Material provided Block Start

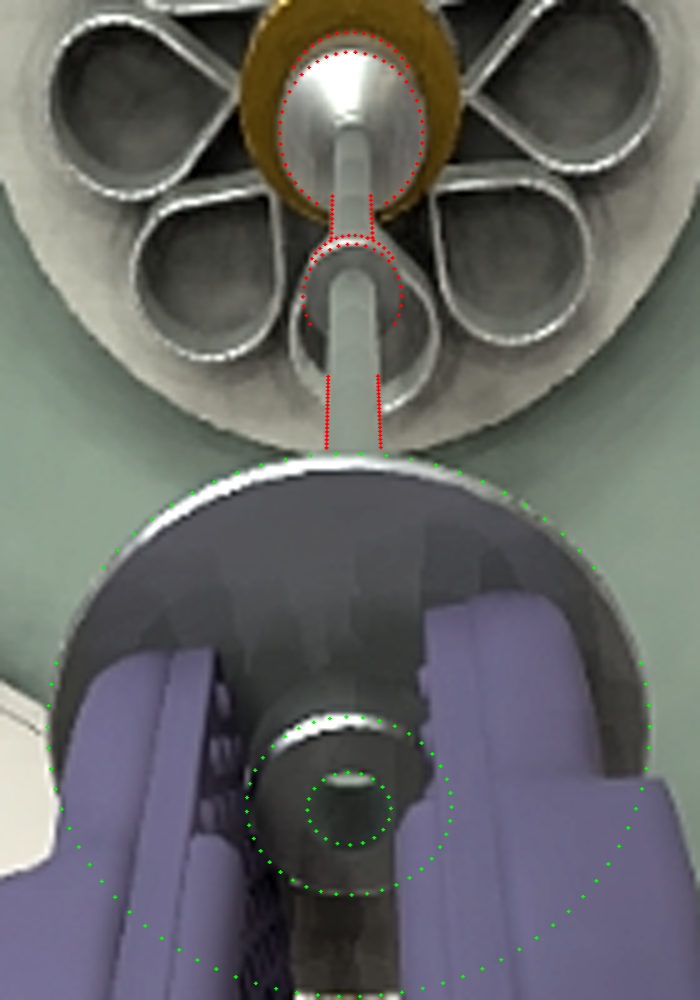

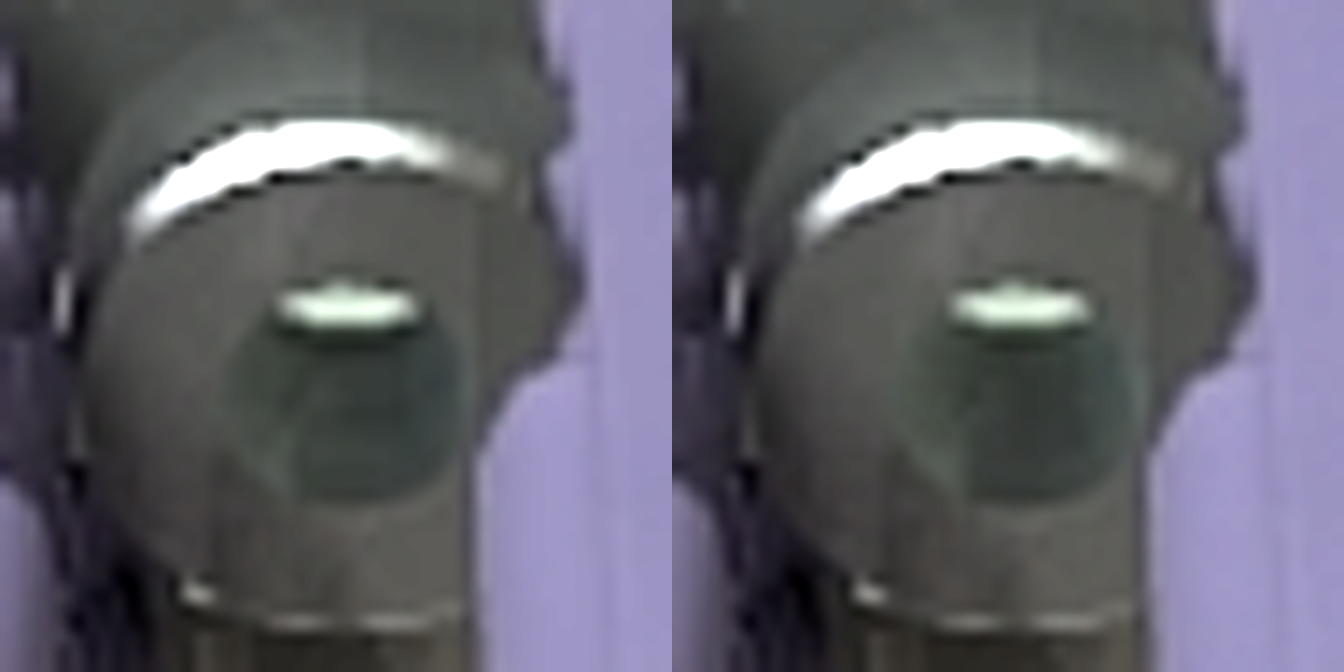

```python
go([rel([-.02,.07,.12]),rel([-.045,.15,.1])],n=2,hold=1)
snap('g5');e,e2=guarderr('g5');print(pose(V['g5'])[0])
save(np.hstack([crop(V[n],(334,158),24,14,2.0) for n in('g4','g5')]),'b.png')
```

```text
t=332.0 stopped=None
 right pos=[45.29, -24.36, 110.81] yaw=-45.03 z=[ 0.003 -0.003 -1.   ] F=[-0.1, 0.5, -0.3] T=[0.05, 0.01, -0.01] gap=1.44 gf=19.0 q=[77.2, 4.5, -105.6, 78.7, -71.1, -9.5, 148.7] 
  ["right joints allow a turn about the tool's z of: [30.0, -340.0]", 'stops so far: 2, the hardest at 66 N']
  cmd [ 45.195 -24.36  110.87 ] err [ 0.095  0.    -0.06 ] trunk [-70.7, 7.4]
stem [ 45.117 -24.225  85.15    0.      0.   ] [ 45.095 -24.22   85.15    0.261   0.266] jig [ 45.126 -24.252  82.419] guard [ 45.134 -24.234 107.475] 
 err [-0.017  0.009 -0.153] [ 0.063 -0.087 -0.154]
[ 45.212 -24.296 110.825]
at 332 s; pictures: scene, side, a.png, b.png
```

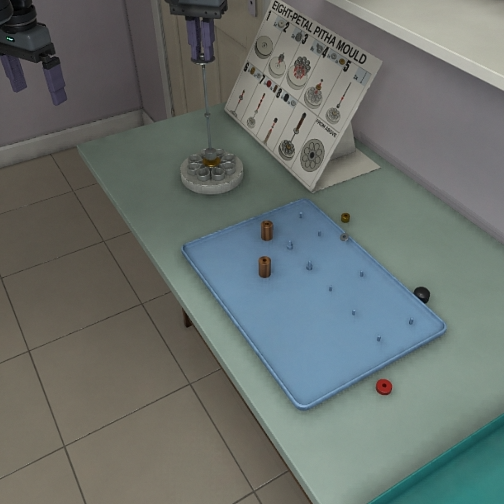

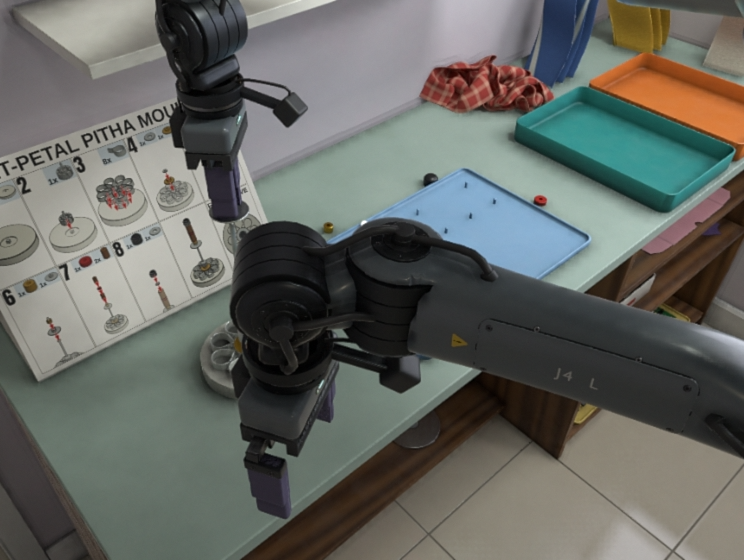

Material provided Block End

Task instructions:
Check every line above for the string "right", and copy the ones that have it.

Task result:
 right pos=[45.29, -24.36, 110.81] yaw=-45.03 z=[ 0.003 -0.003 -1.   ] F=[-0.1, 0.5, -0.3] T=[0.05, 0.01, -0.01] gap=1.44 gf=19.0 q=[77.2, 4.5, -105.6, 78.7, -71.1, -9.5, 148.7] 
  ["right joints allow a turn about the tool's z of: [30.0, -340.0]", 'stops so far: 2, the hardest at 66 N']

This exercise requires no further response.